Part of Facebook’s plan is the universal Like button. It may seem like a minor introduction, but it isn’t. Sure, there are lots of ways to indicate that you like a story online: Digg, Buzz, Twitter, Reddit, and countless others, but those are mostly about getting people to read something. What if you just, well, like something? A book, a movie, brand of peanut butter, or a shortstop for the New York Yankees. Until now, the most granular measure of our human intent has been our search terms, and Google has done an exceedingly good job of connecting that intent with advertisers who want to capitalize on it. By integrating personal and profile information through third party sites, Facebook is making its database of intention social.
As much as I love Twitter and even Foursquare, Facebook has always been among my least favorite social media sites, and its graduation to “platform” status hasn’t done anything to change my mind. It truly is an application platform; there are more than 550,000 applications on Facebook, accessed by more than 70 percent of users. And no, I still don’t want your virtual farm animal or to participate in your silly crime-themed role playing game. When I role play, I do it old school—with a D20.
I find Facebook’s interface cluttered, the applications moronic, and the Terms of Service opaque—at best. It is AOL, circa 1996—without the service fees. Clearly, I am in the minority. Facebook has more than 400 million active users worldwide, and 50 percent of those users log on every day. These users create and share more than 25 billion Web links, news stories, blog posts, notes, and photo albums. They can be inane or profound, personal or public, but they are always revealing. Facebook considers them objects.
I lost track of how many times Facebook Chief Executive Mark Zuckerberg or his director of product development referred to bits of personal information as “objects.” To a programmer, they are objects—bits of code that can be created, shared, exported, imported, synchronized, monetized. And the easier it is for all that to happen, the better the platform becomes.
As Zuckerberg modestly put it: “This is the most transformative thing we’ve ever done for the Web.” Transformative, for sure, but I would humbly suggest it will be better for Facebook than the Internet as a whole. I agree these products go a long way towards creating “instantly social and personalized experiences on the Web,” but it will come at a price. And that price is privacy.
“Like” a movie on IMDB, and all of your friends will get updates to that effect. For that matter, every time you look at a movie on IMDB, you will see a list of friends who have “liked” that page. It is a powerful tool, but my bet is most Facebook users will have no idea where, when, or how their Likes will show up on the Web. Or for how long.
In the past, Facebook would ask you to share your data with each app that wanted to access your profile. Not anymore. Make something “public” and it won’t just appear on Facebook, but throughout the Facebook ecosystem. Again, this is a user-choice, but it is rarely an informed one.
In other words, be careful about who you friend because your information will show up when you visit one of these pre-approved sites. Indeed, the Graph API makes it possible to pull all sorts of personal data directly into third party sites. If you want to know what you are sharing, go to graph.facebook.com/markzuckerberg, but replace Zuck’s name with yours. Or try your friend’s username, just for kicks.

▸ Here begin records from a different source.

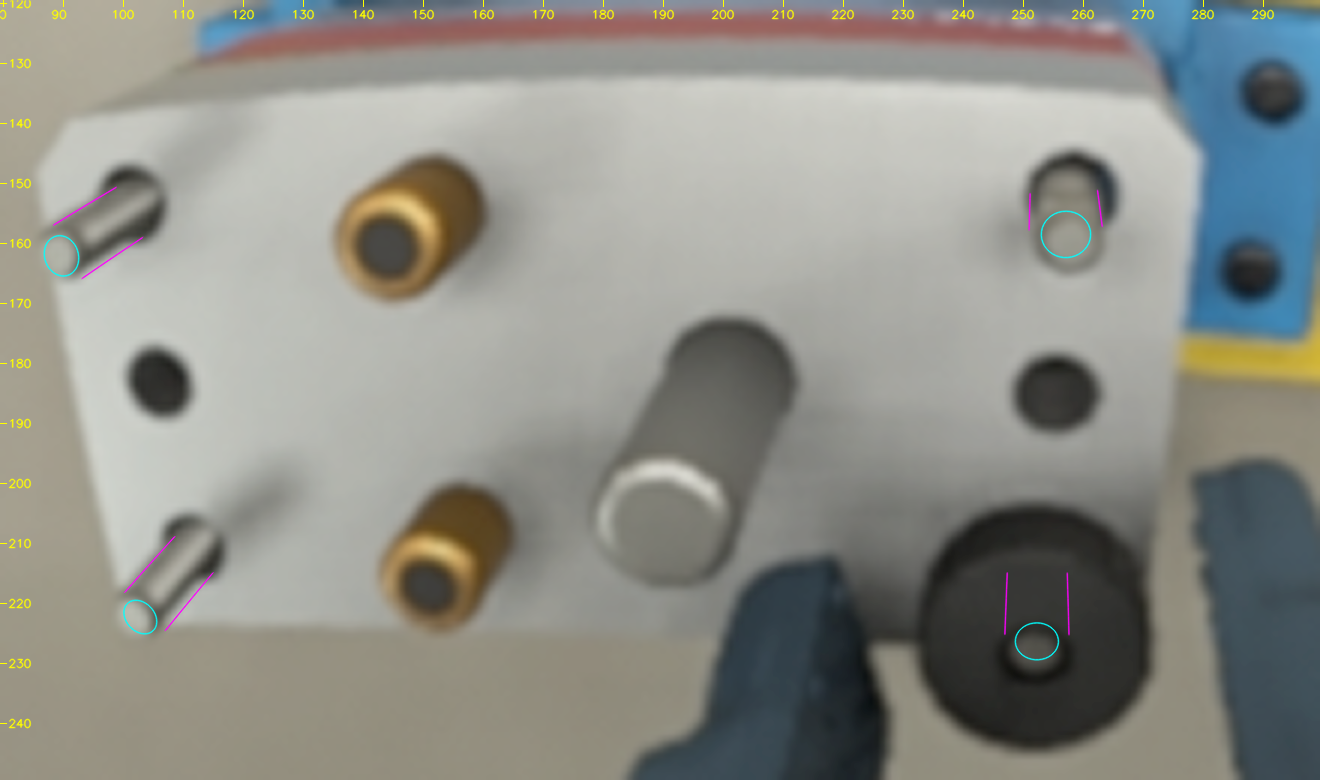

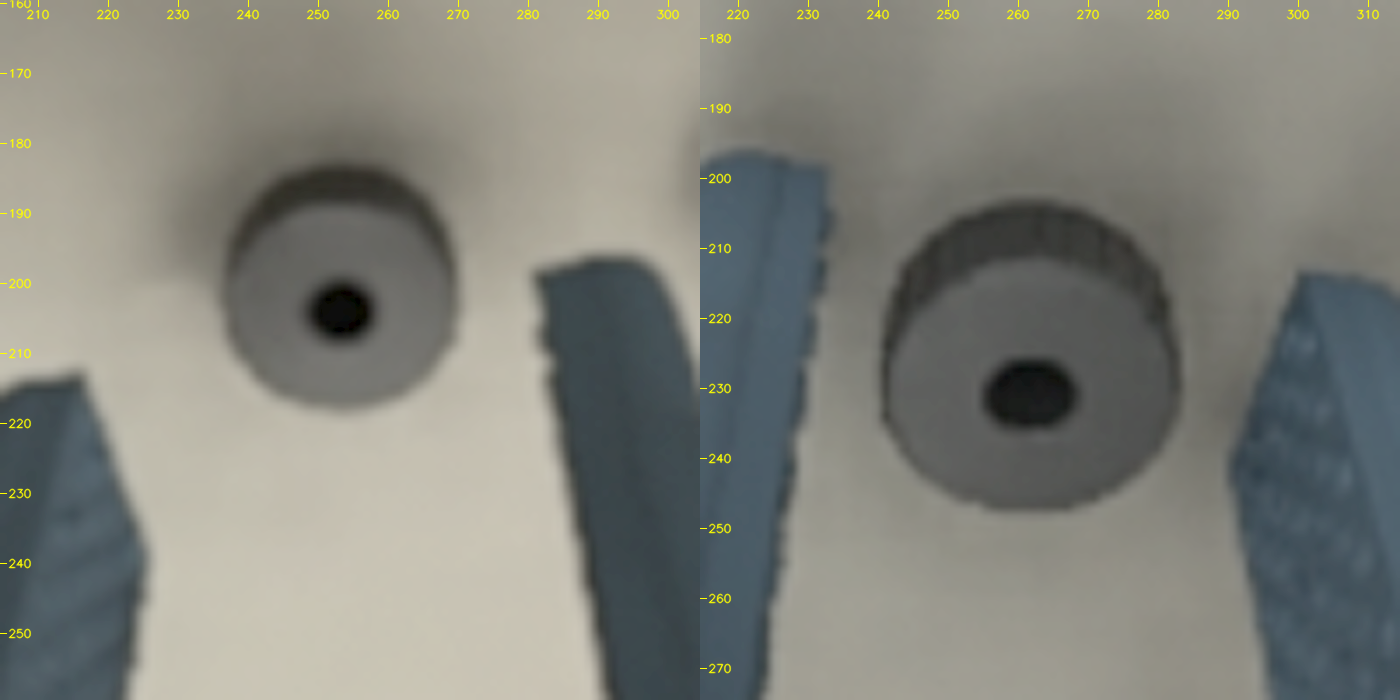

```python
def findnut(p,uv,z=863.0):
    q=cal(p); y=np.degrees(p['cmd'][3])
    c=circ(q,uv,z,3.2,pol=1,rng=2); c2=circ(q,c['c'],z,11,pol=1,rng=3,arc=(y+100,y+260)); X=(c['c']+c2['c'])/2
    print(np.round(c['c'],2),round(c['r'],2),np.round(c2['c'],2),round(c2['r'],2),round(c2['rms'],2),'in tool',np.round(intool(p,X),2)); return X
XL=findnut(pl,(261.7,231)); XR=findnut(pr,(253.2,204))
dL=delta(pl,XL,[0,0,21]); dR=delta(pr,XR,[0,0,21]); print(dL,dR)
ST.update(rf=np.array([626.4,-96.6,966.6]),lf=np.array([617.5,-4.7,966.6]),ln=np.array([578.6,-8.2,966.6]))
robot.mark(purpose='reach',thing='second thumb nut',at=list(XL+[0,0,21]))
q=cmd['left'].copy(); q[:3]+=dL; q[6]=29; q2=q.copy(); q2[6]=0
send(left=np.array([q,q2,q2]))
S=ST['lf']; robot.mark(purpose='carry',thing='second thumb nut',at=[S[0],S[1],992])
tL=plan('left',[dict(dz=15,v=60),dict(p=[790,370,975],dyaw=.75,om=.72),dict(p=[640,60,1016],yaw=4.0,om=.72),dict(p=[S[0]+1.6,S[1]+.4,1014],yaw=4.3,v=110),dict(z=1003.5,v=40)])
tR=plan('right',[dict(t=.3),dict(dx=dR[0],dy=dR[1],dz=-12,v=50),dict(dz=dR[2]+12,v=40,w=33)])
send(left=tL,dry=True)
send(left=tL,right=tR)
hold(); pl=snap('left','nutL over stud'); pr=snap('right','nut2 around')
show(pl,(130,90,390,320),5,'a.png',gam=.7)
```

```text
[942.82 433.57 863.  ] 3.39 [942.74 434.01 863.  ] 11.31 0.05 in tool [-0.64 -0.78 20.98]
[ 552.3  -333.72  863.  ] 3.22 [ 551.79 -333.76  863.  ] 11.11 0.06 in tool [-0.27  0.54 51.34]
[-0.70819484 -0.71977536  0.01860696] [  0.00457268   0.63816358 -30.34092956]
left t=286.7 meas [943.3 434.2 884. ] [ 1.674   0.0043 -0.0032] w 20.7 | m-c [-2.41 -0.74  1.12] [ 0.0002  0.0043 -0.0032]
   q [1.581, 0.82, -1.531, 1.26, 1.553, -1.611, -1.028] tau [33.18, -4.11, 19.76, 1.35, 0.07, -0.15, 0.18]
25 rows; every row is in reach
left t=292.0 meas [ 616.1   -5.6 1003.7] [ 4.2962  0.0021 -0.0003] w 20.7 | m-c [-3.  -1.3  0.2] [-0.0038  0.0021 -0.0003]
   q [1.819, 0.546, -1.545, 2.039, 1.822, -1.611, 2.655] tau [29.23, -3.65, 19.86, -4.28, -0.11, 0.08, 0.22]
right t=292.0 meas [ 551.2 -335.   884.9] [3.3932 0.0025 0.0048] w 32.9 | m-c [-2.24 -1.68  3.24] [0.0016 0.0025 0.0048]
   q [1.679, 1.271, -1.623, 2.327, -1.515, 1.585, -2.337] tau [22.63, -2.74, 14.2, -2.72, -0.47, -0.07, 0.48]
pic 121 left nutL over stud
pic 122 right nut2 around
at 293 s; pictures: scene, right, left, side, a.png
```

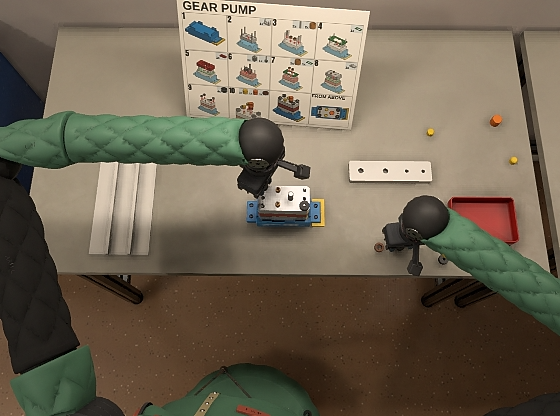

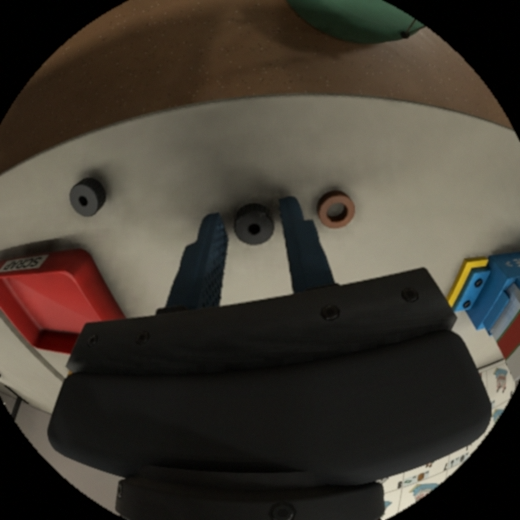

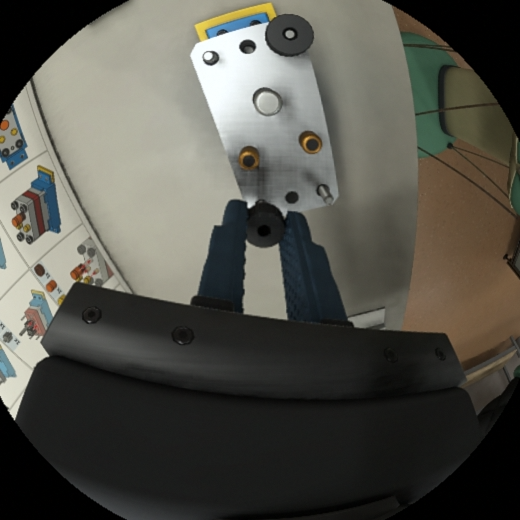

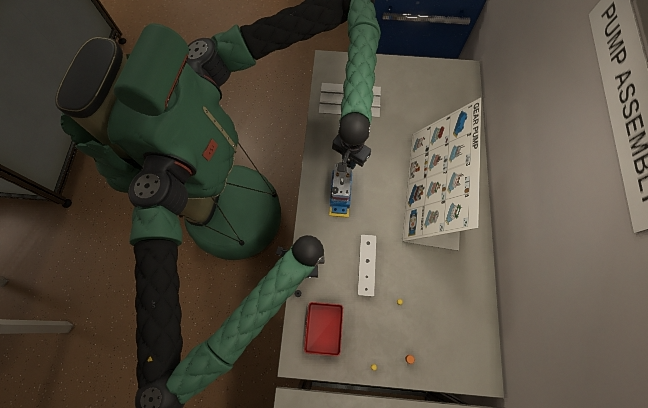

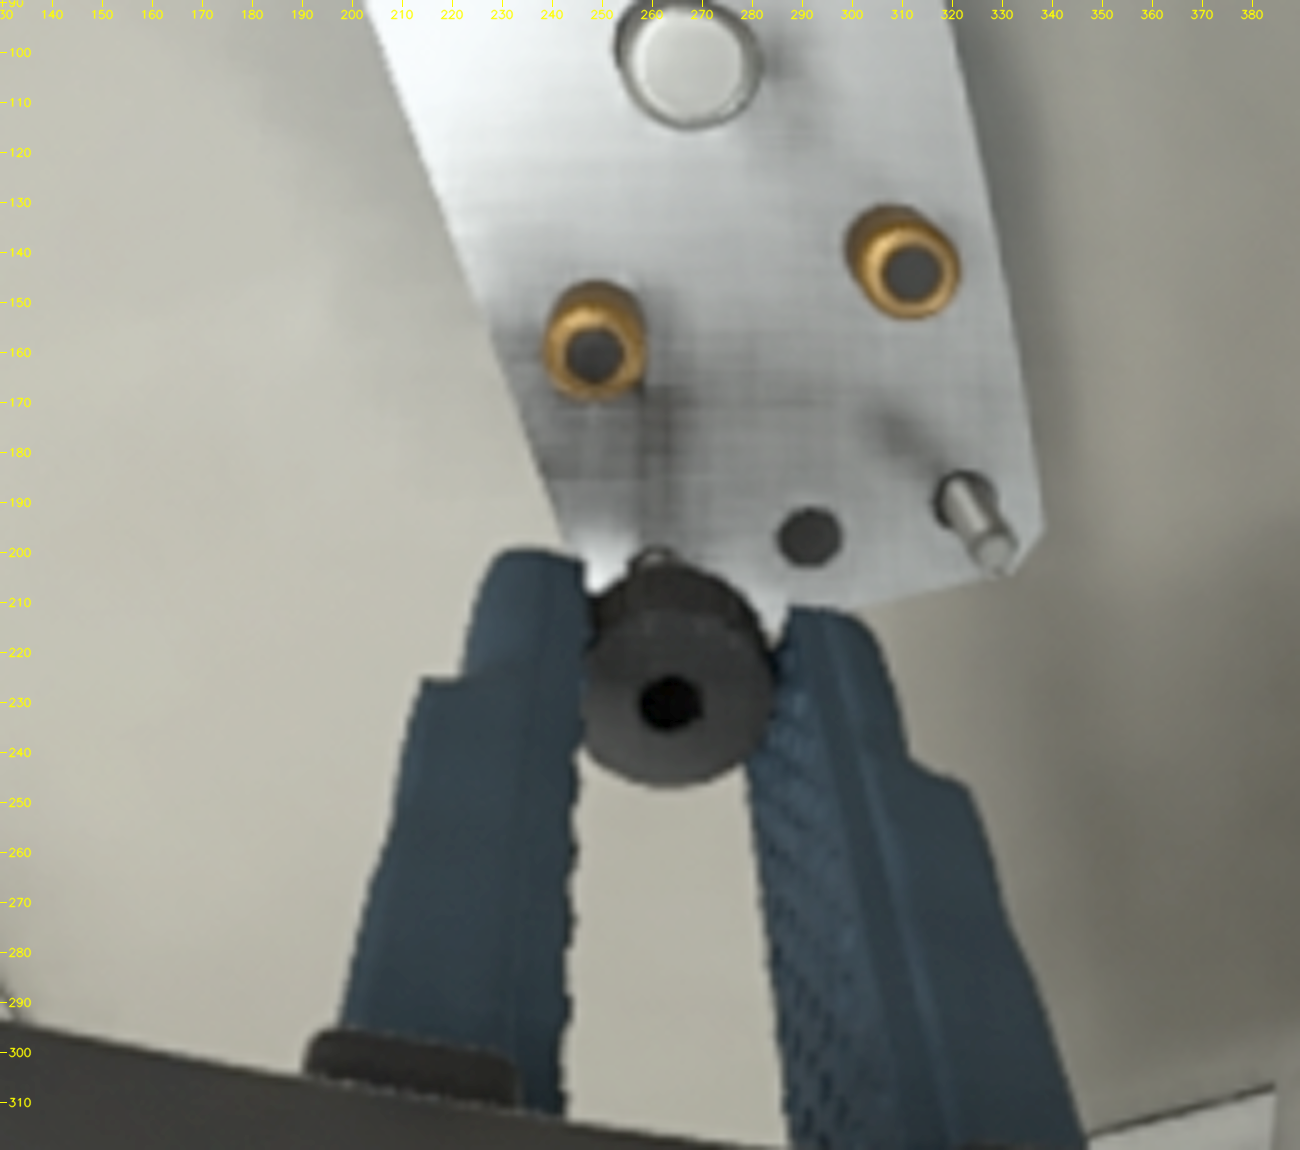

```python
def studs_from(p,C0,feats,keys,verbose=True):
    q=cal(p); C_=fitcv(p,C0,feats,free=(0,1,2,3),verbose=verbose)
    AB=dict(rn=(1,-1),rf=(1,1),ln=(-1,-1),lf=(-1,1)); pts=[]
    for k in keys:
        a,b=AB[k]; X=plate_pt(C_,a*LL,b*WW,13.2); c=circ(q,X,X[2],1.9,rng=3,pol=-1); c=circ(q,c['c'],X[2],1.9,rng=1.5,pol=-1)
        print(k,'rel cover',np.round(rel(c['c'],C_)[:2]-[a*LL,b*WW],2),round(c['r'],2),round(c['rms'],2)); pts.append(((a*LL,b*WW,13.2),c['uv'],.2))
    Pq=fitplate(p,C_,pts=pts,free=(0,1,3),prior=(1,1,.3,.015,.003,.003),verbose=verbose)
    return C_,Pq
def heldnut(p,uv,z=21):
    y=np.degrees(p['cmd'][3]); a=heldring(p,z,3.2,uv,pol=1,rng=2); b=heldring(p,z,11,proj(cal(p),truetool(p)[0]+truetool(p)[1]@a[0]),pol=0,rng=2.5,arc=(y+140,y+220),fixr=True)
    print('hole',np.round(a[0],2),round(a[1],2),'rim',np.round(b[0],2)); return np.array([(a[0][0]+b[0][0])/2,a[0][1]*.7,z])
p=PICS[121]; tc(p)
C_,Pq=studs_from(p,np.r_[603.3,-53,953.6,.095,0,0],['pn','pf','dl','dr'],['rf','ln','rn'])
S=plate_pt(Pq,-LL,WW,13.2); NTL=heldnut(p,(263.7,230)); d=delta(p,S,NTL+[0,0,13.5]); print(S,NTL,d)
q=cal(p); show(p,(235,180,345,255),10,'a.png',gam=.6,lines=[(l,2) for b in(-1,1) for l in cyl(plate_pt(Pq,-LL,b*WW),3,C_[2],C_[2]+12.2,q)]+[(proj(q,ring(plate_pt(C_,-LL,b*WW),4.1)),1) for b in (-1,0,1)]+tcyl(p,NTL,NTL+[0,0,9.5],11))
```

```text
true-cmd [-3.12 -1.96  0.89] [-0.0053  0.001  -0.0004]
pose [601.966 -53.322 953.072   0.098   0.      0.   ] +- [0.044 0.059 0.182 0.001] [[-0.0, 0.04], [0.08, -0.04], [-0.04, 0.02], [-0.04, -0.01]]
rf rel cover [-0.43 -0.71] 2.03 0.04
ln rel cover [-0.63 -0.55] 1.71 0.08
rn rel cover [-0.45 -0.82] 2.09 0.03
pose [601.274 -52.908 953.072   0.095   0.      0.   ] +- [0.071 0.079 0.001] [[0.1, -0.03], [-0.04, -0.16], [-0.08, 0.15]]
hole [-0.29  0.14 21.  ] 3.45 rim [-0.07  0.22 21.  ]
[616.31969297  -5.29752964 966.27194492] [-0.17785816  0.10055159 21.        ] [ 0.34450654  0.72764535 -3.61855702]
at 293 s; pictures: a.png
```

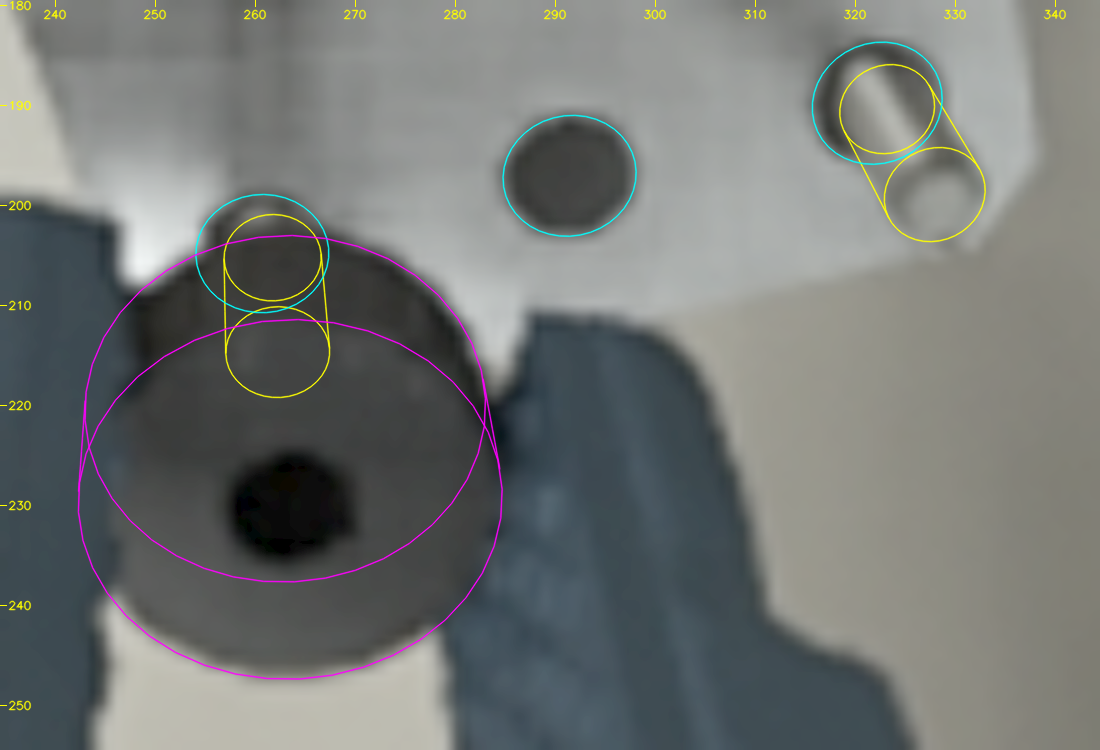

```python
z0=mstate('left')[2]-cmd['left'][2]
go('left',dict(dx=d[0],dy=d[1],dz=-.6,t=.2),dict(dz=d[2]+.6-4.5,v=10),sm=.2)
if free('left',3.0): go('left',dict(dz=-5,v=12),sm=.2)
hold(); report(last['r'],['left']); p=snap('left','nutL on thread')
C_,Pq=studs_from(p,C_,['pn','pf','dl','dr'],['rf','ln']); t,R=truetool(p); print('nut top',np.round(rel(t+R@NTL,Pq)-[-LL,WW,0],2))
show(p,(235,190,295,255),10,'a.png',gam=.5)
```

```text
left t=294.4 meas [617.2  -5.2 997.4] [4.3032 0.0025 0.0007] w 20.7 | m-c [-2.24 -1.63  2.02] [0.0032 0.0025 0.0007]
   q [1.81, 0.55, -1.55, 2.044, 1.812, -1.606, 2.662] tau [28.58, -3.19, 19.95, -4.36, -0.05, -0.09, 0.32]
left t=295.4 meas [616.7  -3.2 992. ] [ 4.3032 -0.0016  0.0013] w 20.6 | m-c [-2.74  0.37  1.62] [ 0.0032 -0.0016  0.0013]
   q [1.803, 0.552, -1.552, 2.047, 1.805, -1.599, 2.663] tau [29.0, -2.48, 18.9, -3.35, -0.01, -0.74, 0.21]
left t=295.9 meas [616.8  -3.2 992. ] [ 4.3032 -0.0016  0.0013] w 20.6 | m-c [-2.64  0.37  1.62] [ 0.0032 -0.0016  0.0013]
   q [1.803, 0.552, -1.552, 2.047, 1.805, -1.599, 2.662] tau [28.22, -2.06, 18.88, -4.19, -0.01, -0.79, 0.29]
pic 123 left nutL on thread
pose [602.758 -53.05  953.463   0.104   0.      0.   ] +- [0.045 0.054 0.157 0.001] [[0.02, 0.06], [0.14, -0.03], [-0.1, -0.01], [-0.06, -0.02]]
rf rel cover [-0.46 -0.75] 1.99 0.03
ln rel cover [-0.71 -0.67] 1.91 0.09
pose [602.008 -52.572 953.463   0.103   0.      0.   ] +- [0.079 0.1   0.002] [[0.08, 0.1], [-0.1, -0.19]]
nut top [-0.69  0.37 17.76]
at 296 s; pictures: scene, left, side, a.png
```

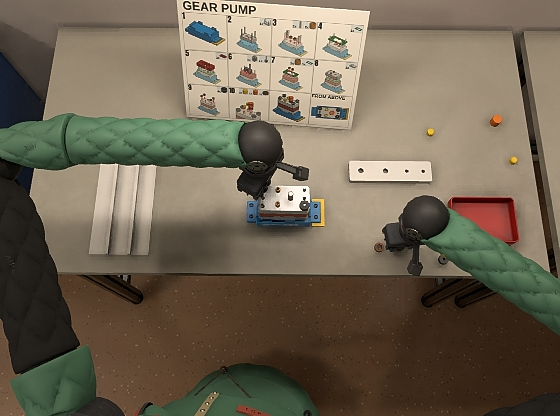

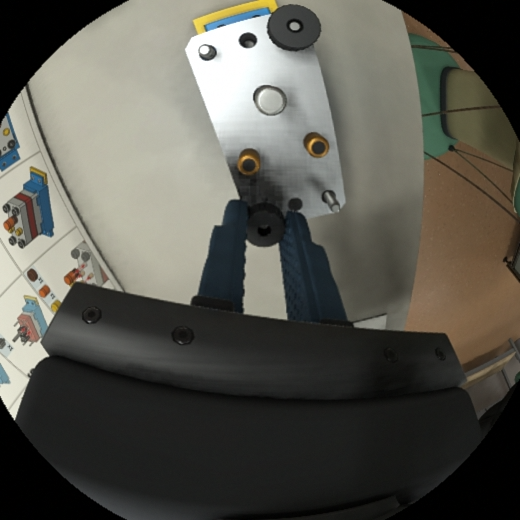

Facebook will say that all of this is opt-in, and it is. Hell, no one is making you use Facebook at all…yet. But the truth is no one really understands their own privacy settings now. When Facebook changed its settings six months ago, 65 percent of users chose to keep their profiles public. Or, more likely, they just thought they should click “yes” to everything. We have all done it, and that choice will now follow us around the Web—forever.
This is the same problem Google had when it launched Buzz, and for which is has now been criticized by ten European countries. Of course, European countries tend to be a pretty critical bunch, so it is hard to hit Google too hard for that. Even so, the companies are very different. For Google, having users share private information is a constant risk and an unfortunate side affect of its services, perhaps even a liability. For Facebook, it is a business model.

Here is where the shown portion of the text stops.